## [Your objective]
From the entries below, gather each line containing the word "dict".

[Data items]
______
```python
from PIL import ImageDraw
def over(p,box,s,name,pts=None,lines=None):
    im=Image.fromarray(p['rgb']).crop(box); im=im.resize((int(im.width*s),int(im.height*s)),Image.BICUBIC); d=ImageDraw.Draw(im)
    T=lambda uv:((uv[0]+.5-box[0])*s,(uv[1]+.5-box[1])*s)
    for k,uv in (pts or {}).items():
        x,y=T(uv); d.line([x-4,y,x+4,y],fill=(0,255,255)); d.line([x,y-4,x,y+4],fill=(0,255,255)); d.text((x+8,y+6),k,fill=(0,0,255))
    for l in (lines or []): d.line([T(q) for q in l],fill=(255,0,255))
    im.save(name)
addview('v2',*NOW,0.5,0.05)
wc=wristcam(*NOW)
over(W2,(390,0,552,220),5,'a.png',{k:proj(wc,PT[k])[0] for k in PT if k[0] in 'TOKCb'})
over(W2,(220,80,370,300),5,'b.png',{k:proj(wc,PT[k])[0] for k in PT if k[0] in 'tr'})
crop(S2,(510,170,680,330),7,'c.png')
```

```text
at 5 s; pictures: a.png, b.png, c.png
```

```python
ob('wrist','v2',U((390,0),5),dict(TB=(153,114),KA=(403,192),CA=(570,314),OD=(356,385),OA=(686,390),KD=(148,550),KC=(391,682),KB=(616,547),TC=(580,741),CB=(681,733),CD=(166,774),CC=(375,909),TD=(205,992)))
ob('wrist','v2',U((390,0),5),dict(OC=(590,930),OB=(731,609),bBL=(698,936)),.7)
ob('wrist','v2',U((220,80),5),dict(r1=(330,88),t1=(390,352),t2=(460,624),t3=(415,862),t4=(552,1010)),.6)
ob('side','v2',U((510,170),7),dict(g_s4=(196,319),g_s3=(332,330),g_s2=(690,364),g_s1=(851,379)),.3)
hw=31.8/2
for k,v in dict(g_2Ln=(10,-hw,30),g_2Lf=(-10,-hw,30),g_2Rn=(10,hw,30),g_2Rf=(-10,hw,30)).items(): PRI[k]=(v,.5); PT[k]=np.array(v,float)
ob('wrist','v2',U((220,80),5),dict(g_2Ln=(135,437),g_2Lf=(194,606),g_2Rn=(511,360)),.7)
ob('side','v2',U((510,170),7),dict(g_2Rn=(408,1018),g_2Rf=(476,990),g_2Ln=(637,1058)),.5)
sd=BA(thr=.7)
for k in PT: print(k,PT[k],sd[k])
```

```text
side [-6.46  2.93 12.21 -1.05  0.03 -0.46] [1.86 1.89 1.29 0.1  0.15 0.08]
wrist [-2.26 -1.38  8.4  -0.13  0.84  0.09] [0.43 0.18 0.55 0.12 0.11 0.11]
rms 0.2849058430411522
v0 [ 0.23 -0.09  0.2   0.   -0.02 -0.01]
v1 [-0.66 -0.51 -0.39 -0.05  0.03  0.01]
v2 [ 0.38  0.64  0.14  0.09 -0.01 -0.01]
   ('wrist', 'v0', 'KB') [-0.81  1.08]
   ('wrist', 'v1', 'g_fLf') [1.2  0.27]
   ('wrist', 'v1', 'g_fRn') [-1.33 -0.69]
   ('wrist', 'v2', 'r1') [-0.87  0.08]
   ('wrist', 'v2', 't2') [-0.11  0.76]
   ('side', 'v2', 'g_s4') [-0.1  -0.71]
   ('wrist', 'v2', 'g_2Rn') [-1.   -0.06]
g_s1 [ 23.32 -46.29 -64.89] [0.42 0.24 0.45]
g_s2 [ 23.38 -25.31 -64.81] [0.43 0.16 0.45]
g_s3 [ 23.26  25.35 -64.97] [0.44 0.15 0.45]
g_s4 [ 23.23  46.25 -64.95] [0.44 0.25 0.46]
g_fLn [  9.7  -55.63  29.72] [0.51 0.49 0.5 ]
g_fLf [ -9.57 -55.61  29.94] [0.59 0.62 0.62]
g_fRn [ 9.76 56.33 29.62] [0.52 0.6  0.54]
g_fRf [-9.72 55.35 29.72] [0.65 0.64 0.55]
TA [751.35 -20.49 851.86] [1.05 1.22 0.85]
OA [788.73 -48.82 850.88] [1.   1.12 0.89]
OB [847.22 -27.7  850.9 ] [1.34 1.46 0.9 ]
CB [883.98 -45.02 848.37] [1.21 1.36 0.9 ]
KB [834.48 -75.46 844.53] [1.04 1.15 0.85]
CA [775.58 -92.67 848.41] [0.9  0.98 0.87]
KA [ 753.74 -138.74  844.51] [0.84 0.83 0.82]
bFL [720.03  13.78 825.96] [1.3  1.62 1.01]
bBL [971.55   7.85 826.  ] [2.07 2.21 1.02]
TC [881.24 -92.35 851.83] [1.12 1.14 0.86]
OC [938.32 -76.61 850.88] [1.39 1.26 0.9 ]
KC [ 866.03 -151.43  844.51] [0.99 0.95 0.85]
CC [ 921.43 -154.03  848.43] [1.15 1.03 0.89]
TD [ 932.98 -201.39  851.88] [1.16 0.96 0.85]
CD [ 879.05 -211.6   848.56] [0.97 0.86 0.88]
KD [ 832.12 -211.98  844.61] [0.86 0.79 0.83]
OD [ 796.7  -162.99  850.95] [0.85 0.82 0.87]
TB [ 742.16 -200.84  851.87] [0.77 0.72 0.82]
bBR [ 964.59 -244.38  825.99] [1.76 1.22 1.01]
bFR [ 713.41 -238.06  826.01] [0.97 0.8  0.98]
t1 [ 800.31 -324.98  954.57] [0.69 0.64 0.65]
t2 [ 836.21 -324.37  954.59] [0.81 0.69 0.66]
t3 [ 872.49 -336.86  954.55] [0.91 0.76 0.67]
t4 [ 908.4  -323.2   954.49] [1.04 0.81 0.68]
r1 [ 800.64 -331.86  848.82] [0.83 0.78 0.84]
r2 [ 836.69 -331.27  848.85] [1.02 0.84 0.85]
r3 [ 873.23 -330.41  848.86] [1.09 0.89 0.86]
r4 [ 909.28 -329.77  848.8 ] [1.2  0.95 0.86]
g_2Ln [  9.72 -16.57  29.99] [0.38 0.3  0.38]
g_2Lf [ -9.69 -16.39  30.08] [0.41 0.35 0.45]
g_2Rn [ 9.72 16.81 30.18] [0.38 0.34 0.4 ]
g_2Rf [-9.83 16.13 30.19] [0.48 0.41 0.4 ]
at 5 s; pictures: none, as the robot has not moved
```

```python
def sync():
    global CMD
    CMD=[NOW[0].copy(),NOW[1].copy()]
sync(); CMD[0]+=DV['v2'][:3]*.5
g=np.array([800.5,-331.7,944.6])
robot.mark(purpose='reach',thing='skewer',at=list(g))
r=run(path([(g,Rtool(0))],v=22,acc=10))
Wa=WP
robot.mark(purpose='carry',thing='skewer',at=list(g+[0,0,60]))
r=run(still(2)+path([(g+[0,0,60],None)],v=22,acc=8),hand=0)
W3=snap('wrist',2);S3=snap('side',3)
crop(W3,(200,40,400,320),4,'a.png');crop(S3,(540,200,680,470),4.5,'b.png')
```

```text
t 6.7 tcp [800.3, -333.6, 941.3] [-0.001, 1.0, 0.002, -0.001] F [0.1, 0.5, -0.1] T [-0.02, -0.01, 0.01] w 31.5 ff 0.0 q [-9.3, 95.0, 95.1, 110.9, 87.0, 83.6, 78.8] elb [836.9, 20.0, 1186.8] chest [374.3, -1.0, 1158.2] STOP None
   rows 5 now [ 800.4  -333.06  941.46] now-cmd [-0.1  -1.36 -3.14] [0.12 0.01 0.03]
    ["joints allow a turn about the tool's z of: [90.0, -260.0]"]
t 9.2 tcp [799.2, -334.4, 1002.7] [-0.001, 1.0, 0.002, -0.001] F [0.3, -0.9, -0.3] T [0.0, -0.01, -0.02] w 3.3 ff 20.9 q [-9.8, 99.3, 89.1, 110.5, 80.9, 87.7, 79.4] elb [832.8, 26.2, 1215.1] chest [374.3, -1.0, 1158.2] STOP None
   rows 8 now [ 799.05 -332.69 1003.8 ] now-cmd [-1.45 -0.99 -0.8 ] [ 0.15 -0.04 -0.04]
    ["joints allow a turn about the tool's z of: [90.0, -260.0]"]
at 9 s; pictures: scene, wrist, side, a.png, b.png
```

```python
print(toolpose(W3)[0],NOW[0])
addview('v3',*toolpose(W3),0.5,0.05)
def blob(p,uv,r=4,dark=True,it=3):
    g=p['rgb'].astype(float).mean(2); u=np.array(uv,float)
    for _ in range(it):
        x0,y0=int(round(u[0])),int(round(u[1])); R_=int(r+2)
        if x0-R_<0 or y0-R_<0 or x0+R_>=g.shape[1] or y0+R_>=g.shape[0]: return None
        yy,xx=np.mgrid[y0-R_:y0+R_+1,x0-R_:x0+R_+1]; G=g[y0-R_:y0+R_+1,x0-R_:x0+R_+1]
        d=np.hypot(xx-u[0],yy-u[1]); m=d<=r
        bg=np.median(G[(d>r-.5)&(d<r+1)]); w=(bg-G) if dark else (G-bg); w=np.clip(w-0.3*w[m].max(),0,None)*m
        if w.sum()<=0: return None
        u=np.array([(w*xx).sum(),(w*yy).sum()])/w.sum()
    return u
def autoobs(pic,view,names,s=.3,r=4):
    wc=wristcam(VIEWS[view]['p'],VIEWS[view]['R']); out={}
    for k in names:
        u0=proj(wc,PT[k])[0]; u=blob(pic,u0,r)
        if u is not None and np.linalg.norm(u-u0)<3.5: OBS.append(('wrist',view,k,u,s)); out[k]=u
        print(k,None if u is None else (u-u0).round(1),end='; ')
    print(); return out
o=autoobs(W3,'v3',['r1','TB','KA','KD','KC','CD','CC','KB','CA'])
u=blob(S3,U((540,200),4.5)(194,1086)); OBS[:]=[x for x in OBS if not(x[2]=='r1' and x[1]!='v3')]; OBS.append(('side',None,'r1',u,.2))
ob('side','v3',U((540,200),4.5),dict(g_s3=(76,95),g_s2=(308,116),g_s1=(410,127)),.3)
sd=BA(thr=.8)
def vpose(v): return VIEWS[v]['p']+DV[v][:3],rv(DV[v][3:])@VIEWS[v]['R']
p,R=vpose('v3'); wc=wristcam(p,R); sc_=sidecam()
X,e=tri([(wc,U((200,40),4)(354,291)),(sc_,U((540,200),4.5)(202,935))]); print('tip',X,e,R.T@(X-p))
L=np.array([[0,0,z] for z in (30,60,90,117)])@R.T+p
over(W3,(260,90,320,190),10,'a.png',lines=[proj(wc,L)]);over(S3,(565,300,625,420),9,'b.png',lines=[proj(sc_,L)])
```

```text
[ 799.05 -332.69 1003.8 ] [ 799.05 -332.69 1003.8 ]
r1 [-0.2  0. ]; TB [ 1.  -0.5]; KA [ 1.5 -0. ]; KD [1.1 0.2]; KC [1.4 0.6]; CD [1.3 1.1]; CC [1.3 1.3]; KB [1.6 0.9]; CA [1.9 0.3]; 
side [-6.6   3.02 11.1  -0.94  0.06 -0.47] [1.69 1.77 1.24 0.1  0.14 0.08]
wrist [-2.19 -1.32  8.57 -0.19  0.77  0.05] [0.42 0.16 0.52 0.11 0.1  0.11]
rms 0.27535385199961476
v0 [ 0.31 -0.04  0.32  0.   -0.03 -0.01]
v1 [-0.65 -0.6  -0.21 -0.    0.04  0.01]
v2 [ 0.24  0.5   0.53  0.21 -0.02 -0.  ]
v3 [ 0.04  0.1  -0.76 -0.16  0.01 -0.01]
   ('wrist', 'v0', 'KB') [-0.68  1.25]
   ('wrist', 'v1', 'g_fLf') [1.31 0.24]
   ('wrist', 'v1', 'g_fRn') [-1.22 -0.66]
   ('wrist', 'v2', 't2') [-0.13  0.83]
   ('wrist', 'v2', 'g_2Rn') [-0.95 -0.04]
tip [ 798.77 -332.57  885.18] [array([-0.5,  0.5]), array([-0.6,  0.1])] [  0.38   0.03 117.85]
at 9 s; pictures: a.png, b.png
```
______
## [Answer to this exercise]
ob('wrist','v2',U((390,0),5),dict(TB=(153,114),KA=(403,192),CA=(570,314),OD=(356,385),OA=(686,390),KD=(148,550),KC=(391,682),KB=(616,547),TC=(580,741),CB=(681,733),CD=(166,774),CC=(375,909),TD=(205,992)))
ob('wrist','v2',U((390,0),5),dict(OC=(590,930),OB=(731,609),bBL=(698,936)),.7)
ob('wrist','v2',U((220,80),5),dict(r1=(330,88),t1=(390,352),t2=(460,624),t3=(415,862),t4=(552,1010)),.6)
ob('side','v2',U((510,170),7),dict(g_s4=(196,319),g_s3=(332,330),g_s2=(690,364),g_s1=(851,379)),.3)
for k,v in dict(g_2Ln=(10,-hw,30),g_2Lf=(-10,-hw,30),g_2Rn=(10,hw,30),g_2Rf=(-10,hw,30)).items(): PRI[k]=(v,.5); PT[k]=np.array(v,float)
ob('wrist','v2',U((220,80),5),dict(g_2Ln=(135,437),g_2Lf=(194,606),g_2Rn=(511,360)),.7)
ob('side','v2',U((510,170),7),dict(g_2Rn=(408,1018),g_2Rf=(476,990),g_2Ln=(637,1058)),.5)
ob('side','v3',U((540,200),4.5),dict(g_s3=(76,95),g_s2=(308,116),g_s1=(410,127)),.3)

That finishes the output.